As Sandy strikes, another big data opportunity emerges

As post-tropical storm Sandy continues to hammer the east coast of the United States, big data companies are coming out of the woodwork to show everyone how smart their tools are in helping predict and prepare for similar situations. Here are a few examples:

  • Google: Google might be the biggest big data company of them all, and it used everything in its toolbox yesterday to create probably the most comprehensive tool available for tracking Sandy’s progress — its Superstorm Sandy Crisis Map. Not only does it collect, display and layer weather data from a number of sources, but it also includes video feeds from various locations, evacuation routes, emergency centers and traffic conditions (note: embedded map is interactive).

  • Palantir: Secretive Palo Alto, Calif.-based startup Palantir doesn’t often talk about what it’s up to, but customer Direct Relief issued a press release on Monday explaining how Palantir’s technology helps the agency prepare — and continue to monitor — its efforts to donate medical supplies ahead of storms, including Sandy.

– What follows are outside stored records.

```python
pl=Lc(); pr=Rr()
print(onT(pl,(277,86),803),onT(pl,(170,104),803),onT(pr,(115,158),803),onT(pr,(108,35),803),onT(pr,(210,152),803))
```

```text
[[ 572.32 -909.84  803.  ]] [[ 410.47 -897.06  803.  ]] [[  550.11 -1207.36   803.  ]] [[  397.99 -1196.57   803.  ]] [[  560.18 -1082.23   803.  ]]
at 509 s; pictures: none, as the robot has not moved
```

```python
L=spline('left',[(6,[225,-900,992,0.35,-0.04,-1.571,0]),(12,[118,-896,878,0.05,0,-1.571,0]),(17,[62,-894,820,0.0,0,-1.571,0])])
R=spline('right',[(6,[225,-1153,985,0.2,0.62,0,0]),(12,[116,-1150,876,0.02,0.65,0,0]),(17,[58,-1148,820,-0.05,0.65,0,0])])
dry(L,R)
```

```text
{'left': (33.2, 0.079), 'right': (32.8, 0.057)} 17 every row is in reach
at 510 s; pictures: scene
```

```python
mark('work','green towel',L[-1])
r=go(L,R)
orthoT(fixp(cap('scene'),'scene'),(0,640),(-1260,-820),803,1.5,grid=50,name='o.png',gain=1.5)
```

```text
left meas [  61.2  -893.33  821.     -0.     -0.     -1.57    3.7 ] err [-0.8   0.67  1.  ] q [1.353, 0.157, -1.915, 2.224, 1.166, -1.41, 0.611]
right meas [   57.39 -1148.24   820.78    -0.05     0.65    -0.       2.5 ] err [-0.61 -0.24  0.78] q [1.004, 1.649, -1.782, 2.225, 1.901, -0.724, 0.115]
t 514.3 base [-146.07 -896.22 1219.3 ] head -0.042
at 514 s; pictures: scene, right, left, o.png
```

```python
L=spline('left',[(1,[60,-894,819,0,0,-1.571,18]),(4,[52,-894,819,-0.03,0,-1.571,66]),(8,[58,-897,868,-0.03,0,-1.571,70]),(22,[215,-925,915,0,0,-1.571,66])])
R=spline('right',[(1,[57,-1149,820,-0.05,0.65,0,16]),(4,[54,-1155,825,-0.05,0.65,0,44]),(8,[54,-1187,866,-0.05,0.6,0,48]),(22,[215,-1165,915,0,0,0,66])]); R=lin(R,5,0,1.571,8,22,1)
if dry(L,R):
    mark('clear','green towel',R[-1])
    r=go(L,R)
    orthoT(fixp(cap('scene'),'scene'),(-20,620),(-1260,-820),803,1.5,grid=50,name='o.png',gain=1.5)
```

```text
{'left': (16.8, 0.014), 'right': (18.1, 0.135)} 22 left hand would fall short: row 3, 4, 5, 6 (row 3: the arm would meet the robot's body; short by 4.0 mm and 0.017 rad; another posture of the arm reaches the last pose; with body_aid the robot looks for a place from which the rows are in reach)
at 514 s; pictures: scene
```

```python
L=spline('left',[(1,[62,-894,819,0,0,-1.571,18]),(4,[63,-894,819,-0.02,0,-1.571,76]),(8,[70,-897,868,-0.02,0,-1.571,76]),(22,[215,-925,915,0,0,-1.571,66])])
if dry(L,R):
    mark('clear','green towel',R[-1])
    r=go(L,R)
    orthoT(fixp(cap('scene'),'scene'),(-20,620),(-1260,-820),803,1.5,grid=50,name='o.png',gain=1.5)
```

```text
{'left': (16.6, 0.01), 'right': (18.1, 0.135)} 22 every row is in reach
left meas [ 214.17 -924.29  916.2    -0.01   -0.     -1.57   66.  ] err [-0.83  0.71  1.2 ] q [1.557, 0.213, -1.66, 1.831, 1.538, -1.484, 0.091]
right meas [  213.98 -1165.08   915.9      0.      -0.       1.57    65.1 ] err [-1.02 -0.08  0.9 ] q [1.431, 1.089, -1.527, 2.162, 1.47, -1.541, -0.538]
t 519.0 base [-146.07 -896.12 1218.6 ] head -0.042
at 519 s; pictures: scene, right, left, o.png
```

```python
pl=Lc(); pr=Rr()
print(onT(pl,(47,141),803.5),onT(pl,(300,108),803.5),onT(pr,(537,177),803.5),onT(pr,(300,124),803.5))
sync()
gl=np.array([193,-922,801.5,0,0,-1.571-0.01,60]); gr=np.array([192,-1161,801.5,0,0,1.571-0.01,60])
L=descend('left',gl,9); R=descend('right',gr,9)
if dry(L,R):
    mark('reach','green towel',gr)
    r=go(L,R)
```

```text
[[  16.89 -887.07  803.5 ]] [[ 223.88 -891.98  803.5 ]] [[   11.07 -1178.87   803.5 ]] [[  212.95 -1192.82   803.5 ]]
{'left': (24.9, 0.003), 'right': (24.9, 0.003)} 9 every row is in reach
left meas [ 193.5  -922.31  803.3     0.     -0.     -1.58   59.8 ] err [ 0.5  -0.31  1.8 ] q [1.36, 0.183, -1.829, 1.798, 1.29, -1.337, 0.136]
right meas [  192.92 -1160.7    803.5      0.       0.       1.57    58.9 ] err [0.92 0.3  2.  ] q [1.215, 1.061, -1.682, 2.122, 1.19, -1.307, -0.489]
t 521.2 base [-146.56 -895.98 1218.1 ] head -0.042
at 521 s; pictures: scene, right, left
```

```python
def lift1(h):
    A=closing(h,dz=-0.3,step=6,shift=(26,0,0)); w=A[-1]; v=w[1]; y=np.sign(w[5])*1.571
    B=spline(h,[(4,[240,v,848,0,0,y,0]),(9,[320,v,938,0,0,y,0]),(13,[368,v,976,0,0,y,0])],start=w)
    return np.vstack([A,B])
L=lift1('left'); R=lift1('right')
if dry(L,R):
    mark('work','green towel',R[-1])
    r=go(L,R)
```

Here’s how it explained its efforts heading into yesterday’s landfall:

“Working with analytical and data visualization tools from technology partner, Palantir, Direct Relief is able to to pinpoint clinic partners located in socially vulnerable areas and in flood risk zones near Hurricane Sandy’s path. Palantir’s tools allow Direct Relief to pull together massive amounts of information sources into a common framework to better understand, visualize, plan, and manage for complex emergencies in near real-time.

“… Offers of supplies were sent to more than 300 partners in the path of the storm and along evacuation routes.”

  • SiSense: SiSense is a business intelligence startup headquartered in Tel Aviv, Israel, that boasts one of the fastest in-memory data analysis platforms around. On Monday, the company showed off what its product, called Prism, can do with a little weather data. The resulting interactive dashboard — which the company claims took less than an hour to build and uses open data from — won’t help anybody track Sandy’s progress, but could help companies looking to avoid natural disasters find the safest places to locate their companies or critical data center assets.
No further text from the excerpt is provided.